日本政府観光局(JNTO)のデータによると、2017年に日本を訪れた外国人旅行客は2869万人で過去最高を記録している。確かに、筆者が通勤で利用する東京駅でも、外国人旅行客の姿を目にしない日はない。しかも日本の団体旅行のようにリタイアした高齢者ではなく、むしろ幼い子どもを連れた家族連れだったり、大きなリュックを背負ったグループだったり、明らかに現役世代と思しき若い人たちが大半だ。きっと彼らは、職場の有給休暇を長期で取得し、日本を訪れているにちがいない。ひるがえって日本人はどうか。
周知のとおり、日本人の有給休暇取得率の低さはかなり以前から指摘されている。航空券やホテルの予約サイトを運営するエクスペディアが毎年発表している「有給休暇・国際比較調査」の最新2017年版によると、日本の有給休暇取得率は50%で、調査した30カ国中最下位という結果となった。この調査は2008年以降毎年行われており、2014年と2015年を除けばつねに最下位だ(2014年と2015年は韓国が最下位で、日本は下から2番目)。
日本人の有休取得率が低い根本原因
日本人はどうしてこうも有給休暇をとらないのか。同調査によると、有給休暇取得に「罪悪感を感じる」人の割合が日本は63%と最も高い。そのくせ、転職する場合に重要視することの第1位が「より多くの有給休暇が取得可能」というのだから、どこか矛盾している。
2017年7月に格安スマホを提供するBIGLOBEが発表した「有給休暇に関する意識調査」によると、有給休暇を取得しづらい理由として「職場に休める空気がない」が33.6%で1位となった。以下、「自分が休むと同僚が多く働くことになる」「上司・同僚が有給休暇を取らない」と続く。こうしてみると周囲に対する配慮から(休みたくても)休まないという、「和」を重んじる日本人の気質が如実に伝わってくる。

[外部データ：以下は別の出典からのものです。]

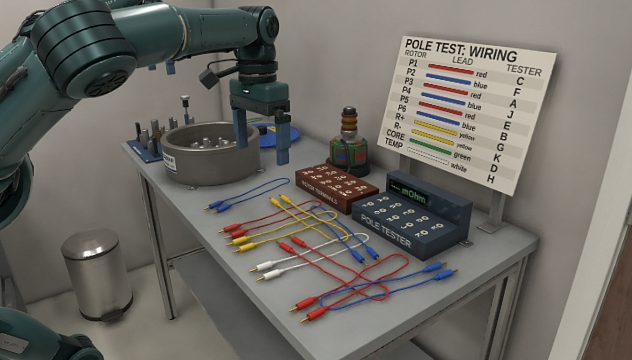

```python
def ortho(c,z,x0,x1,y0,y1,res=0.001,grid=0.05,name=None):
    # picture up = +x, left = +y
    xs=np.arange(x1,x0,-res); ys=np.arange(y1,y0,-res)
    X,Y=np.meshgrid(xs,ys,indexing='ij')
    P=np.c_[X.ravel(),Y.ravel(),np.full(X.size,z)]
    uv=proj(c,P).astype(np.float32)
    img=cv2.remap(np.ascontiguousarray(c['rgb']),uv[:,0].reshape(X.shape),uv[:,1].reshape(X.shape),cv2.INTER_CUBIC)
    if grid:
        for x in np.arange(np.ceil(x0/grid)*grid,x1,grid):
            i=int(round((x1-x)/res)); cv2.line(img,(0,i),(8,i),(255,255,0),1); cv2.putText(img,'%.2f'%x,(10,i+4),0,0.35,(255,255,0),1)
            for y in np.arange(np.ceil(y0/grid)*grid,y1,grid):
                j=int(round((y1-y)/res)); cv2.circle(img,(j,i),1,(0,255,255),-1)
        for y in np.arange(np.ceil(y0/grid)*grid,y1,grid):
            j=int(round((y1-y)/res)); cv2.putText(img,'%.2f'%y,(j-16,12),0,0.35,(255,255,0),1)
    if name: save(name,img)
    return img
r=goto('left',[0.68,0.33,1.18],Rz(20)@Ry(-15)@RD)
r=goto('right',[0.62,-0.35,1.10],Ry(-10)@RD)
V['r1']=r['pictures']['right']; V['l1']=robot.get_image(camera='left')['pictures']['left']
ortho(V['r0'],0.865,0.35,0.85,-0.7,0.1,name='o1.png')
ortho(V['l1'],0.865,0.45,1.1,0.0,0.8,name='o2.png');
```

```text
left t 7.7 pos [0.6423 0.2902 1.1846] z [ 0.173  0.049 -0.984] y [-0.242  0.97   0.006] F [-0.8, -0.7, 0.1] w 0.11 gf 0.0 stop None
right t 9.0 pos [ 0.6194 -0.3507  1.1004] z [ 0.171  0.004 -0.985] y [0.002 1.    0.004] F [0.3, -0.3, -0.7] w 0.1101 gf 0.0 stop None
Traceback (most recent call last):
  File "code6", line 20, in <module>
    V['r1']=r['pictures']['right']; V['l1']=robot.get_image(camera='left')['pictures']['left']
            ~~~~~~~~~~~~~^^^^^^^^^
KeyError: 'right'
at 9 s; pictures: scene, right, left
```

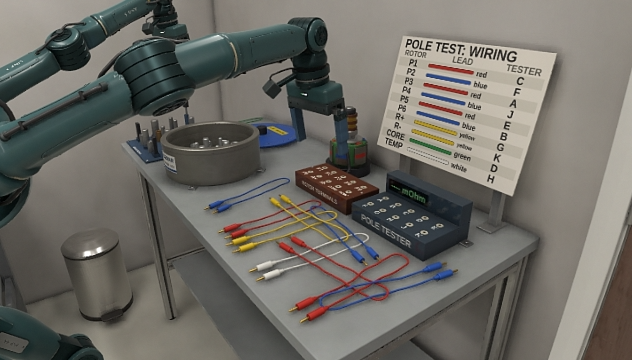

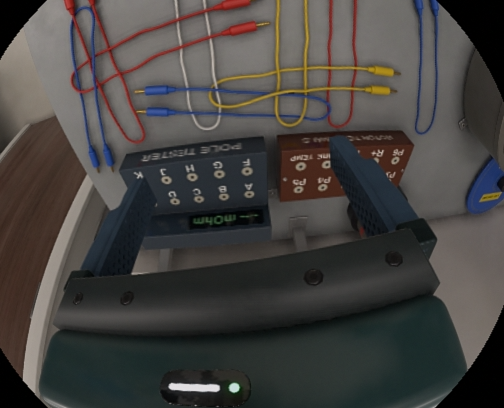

「有給休暇を取りやすくするために変えるべきは?」との問いに対しては、「会社の制度」という回答が全体の3分の2に達し、「個々の意識」という回答の倍になっていることからも、個人の裁量や自主性に任せるだけでは取得率はいっこうに上がらないことが想像できる。
現状、すでに多くの業界・企業で人手不足が常態化し、かつグローバルで人材の争奪戦が激しくなってきている。そういう環境下にあって、有給休暇が思うように取得できない状況が続けば、優秀な人材の獲得競争で大きく出遅れることは必至で、死活問題に直結するといっても、もはや過言ではなくなりつつある。
したがって、政府も企業も有給休暇の取得率アップに大きなエネルギーを注がざるをえない。有給休暇の取得は、働く者の権利である。そして、個人がそれぞれのライフステージに応じた仕事と生活のバランスを実現させるためにも重要である。そうであれば、むしろ必要なのはわれわれ日本人の「個々の意識」の変革のほうであるような気がしてならない。